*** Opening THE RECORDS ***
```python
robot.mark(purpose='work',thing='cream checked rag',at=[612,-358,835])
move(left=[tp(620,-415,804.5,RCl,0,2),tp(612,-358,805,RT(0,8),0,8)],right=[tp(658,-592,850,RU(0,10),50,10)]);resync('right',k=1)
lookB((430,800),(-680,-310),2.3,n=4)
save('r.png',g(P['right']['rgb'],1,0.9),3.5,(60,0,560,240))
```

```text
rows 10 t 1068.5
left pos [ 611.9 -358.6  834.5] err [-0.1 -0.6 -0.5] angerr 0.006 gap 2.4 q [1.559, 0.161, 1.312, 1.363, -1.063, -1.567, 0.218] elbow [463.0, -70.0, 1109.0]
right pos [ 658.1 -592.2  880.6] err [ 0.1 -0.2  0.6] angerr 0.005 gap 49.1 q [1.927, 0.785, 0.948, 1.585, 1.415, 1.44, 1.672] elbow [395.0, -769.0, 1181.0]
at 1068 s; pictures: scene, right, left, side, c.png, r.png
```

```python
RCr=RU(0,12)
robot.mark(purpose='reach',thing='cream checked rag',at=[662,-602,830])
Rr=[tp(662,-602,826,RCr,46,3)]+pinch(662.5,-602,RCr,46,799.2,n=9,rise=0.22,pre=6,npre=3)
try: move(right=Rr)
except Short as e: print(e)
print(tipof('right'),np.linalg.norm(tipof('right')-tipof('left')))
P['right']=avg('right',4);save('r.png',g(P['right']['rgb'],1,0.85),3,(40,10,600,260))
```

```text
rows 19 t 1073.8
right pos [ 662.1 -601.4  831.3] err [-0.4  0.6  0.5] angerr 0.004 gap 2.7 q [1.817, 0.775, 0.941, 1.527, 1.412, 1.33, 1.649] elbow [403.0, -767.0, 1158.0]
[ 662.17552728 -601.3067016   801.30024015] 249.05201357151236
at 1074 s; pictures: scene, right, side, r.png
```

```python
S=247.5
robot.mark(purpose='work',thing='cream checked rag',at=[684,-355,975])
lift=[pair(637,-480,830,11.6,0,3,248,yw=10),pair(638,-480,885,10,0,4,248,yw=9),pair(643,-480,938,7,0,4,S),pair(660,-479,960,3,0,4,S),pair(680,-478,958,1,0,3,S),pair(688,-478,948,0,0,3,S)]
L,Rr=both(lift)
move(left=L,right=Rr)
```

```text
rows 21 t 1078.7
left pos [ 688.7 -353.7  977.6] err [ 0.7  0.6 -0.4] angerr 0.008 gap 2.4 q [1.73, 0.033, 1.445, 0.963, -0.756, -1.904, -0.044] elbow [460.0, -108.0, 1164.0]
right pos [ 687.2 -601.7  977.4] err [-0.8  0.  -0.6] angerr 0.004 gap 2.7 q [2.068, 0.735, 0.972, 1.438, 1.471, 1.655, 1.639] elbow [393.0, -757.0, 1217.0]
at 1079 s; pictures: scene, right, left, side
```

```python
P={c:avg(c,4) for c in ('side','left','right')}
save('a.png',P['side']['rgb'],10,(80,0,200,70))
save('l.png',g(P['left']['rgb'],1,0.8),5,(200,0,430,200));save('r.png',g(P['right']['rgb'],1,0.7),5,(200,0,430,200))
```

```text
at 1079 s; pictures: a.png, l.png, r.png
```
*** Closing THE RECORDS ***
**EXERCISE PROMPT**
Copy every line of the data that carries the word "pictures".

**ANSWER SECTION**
at 1068 s; pictures: scene, right, left, side, c.png, r.png
at 1074 s; pictures: scene, right, side, r.png
at 1079 s; pictures: scene, right, left, side
at 1079 s; pictures: a.png, l.png, r.png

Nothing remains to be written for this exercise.